Representation of a matrix transformation An example asks me to define $T: M_{2\times2}(F) \to M_{2\times2}$ by $T(A) = A^t$. Compute $[T]_\alpha$
$\alpha$ is the standard ordered basis of $2\times 2$ matrices.
To find the transformation I performed the transformation on all four elements of $\alpha$, for example $T(\begin{pmatrix} 1&0\\0&0\\\end{pmatrix}) = (\begin{pmatrix} 1&0\\0&0\\\end{pmatrix}) $ and so on. Basically the matrices are all the same before and after the transformation. Accordingly, the textbook's answer is that you arrange all the results $A^t$ into a $4\times4$ matrix:
$$\begin{pmatrix} 1&0&0&0\\0&0&1&0\\0&1&0&0\\0&0&0&1\end{pmatrix}$$
I don't understand this what means, and I've been trying to. How can this be the transformation $T$ on $\alpha$ if we're not even able to multiply the basis by it? What I mean is, we can't multiply this transformation matrix by anything in $\alpha$ since one is a $4\times4$ and one is a $2\times 2$. 
Also, why doesn't this mean that any arbitrary $2\times 2$ matrix can be raised to the power of $t$ by simply multiplying by this matrix? (As per the previous paragraph, it can't, but it should).
 A: Just to make sure our definition of matrix representation is the same: Let $\alpha = (a_1, \ldots, a_k)$ be a basis for $V$, and let $T: V \rightarrow V$ be a linear map. Then matrix representation $[T]_{\alpha}$ is defined as follows:
$$ [T]_{\alpha} = \begin{bmatrix} [T(a_1)]_{\alpha} & \ldots & [T(a_k)]_{\alpha} \end{bmatrix} $$
The matrix representation obeys the following formula: for every $v \in V$, $[T(v)]_{\alpha} = [T]_{\alpha} [v]_{\alpha}$, where $[v]_{\alpha}$ is the coordinate vector of $v$ with respect to the basis $\alpha$.
So now, to answer your question, it's true that $[T]_{\alpha}$ is a $4 \times 4$ matrix in your example, but you don't multiply it onto the $2 \times 2$ matrices; you multiply it onto the $2 \times 2$ matrices after they have been converted into column vectors via the coordinate mapping. Since $2 \times 2$ matrices form a $4$-dimensional space, then this coordinate mapping turns a $2 \times 2$ matrix into an element of $\mathbb{R}^4$.

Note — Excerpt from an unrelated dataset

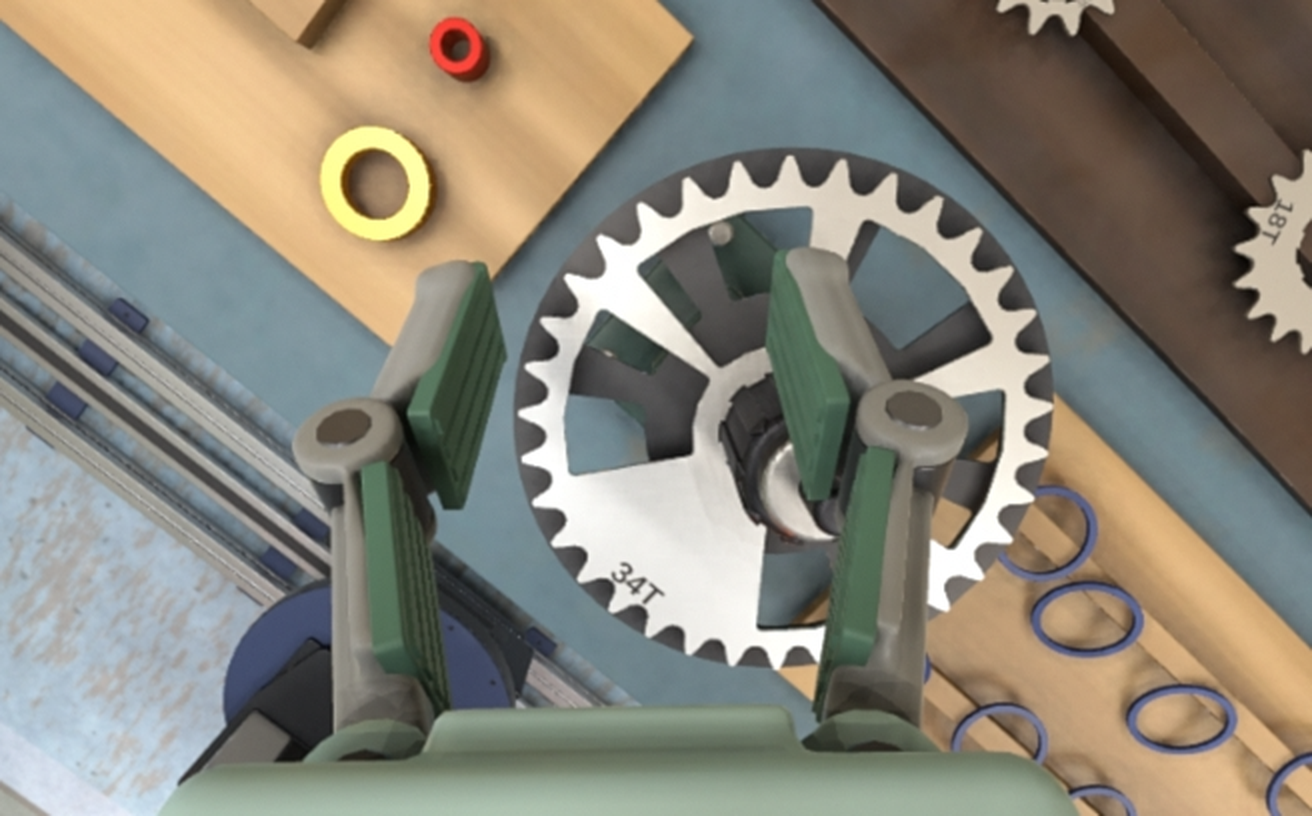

A: You need to distinguish here between the space $\mathbb F^2$ that the $2\times2$ matrices operate on and the space of the $2\times2$ matrices themselves. The former is two-dimensional, the latter is four-dimensional.
A matrix is a representation of a linear transformation with respect to bases of the domain and target of the transformation. If the linear transformation is an endomorphism, a linear map from a space to itself, the corresponding matrix is square, and one typically uses the same basis for the space in its two roles as domain and target.
The standard basis of the space of $2\times2$ matrices that you're using has four basis elements and spans the four-dimensional space of $2\times2$ matrices. A linear transformation has been defined on that space – the four-dimensional space of $2\times2$ matrices, not the two-dimensional space that they operate on.
Representing that linear transformation as a matrix with respect to the standard basis (both for the domain and the target) yields a $4\times4$ matrix. That's not a mismatch because the vectors and matrices that will be multiplied by this matrix aren't elements of $\mathbb F^2$; they're the vectors of coefficients in an expansion of the matrix they represent in the standard basis.
As an example, the matrix
$$
\pmatrix{2&3\\4&5}
$$
has coefficients $2$, $3$, $4$ and $5$, respectively, in the standard basis, so with respect to that basis it's represented by the column vector
$$
\pmatrix{2\\3\\4\\5}\;.
$$
Its transpose
$$
\pmatrix{2&4\\3&5}
$$
is represented by the column vector
$$
\pmatrix{2\\4\\3\\5}\;.
$$
And sure enough we have
$$
\begin{pmatrix} 1&0&0&0\\0&0&1&0\\0&1&0&0\\0&0&0&1\end{pmatrix}\pmatrix{2\\3\\4\\5}=\pmatrix{2\\4\\3\\5}\;.
$$
Thus this matrix really does represent the linear transformation $T$, transposition, in this basis.